At least she had the grace to look a little embarrassed.

'After forty years of impeccable, legendary honesty, Bottando comes across you again and within weeks he's walking off with three million dollars stuffed down his trouser leg.' He shook his head. 'You really are quite something.”

'We can worry about all that later,' she said, pointing once more to Dossoni.

'Let's worry about it now.”

'Why?”

'Because you have more money than you need, so you say, and, thanks to you two geriatric hooligans, Flavia is out of a job. And because if you didn't have dishonorable notions about hanging on to the stuff, you would have had no trouble telling Flavia all about it. But you didn't. Bottando told her a direct lie and said he'd handed over the money. A lie, which speaks volumes.”

She grimaced in the manner of someone about to explain something very simple to someone even simpler.

'Jonathan, what were we meant to do with the money? It would have been such a waste to give it back. After all, it was the price of getting the picture back and the picture was returned. I recovered it. And I don't work for nothing, you know.”

'And Bottando agreed?”

'After I'd worked on him a bit. It's remarkable the effect being eased out of a job has on even the most upright of people.”

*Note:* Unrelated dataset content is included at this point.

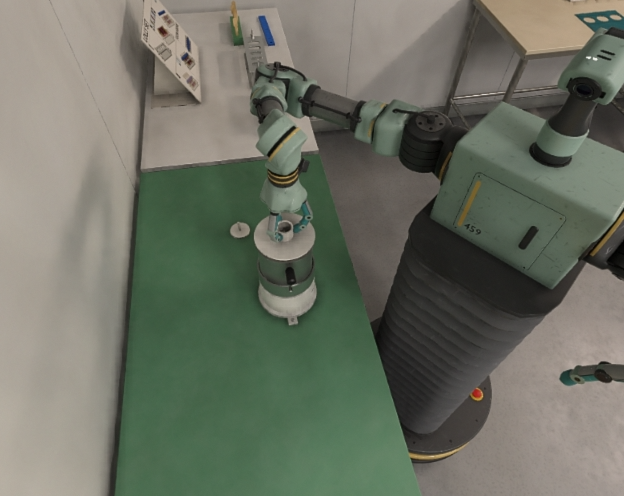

'Well, I'm not going to be the one to tell all this to Flavia.”

'I should hope not. She'd be most upset. She quite possibly wouldn't understand.”

'But silence, as they say, is an expensive commodity. So we might be able to help each other.”

Mary Verney looked closely at him. 'Dear me,' she said. 'So much for the quiet and inoffensive scholar routine.”

'It's the company I keep,' he replied. 'It rubs off on you. Besides, we putative fathers have to go a-hunting and a-gathering, you know.”